Seth Godin and Blindboy from The Rubberbandits are on the same page: weird is the new normal. We’re seeing creativity being used to create something, share it, gather a group of people around it.

Seth Godin, in We Are All Weird, wrote how artists (authors, founders of movements, musicians…) can and should focus on a real audience. They don’t have to be bland and make bland art.

Blindboy, in his podcast episode Vincent Fist (about an hour into the episode), celebrated how Irish music is in a fantastic place. His view was similar to Godin’s, that weird is the new normal.

Blindboy spoke how Irish musicians had been hoping to get get signed up for a record deal. They Americanised their music, made it average, trying to appeal to the biggest base possible. Now, though, there’s not much a record label can do for a standard musician. Musicians are better off building a direct connection with their fans, which in a way frees them to create the art they were compelled to make in the first place. They have the confidence to be themselves, because they’re no longer bought into the idea of selling your rights to a record company. The result, said Blindboy, is musicians who are Irish and not trying to hide that they are Irish.

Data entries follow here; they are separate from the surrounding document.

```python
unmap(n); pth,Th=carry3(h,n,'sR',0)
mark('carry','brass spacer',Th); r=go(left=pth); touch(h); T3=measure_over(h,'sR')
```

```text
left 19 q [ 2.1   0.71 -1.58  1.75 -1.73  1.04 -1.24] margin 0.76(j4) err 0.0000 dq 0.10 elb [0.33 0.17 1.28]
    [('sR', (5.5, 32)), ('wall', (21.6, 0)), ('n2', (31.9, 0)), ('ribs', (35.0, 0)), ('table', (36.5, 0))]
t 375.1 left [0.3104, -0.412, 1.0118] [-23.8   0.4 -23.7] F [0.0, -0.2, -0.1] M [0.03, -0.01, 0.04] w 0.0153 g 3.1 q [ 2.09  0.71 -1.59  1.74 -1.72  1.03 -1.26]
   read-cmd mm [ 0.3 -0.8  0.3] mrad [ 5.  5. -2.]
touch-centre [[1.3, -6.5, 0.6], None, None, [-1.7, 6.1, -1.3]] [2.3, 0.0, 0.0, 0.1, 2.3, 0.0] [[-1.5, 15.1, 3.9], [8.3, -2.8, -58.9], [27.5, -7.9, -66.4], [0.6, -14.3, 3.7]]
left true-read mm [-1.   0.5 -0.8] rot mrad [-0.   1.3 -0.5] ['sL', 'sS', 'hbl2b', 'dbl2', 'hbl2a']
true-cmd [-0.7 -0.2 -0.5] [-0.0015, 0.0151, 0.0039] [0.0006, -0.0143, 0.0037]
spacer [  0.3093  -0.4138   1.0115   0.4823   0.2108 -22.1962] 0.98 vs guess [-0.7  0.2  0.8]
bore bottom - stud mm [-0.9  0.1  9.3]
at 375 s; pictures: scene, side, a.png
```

Kneecap is part of the new weird. Bhíos ag buzzáil tar éis a gig i Luimneach. They’re an Irish language hip hop group, getting thrown out of their own gigs for political statements they’re using to help publicity. At the Limerick gig, the crowd were singing along to their Irish language lyrics. That was absolutely not a possibility in Limerick 10 years before.

Let me repeat that. An Irish language hip hop group. Some of the best music being created and shared in Ireland. No excuses for being a bit weird, and in fact they’re capitalising on being weird.

In that podcast, Blindboy shares how he’s delighted with some songs he’s written, such as the brilliant Spastic Hawk. But there are other songs that he said he’s not so happy with, because they were done to prove something to other people who were criticising the music they were making.

In his book Linchpin, Godin advises us to get hooked on the feeling of “This might not work“. I wonder if the lads in Kneecap thought “this might not work”. I’d be pretty sure that crossed their minds. But they’ve hit on something.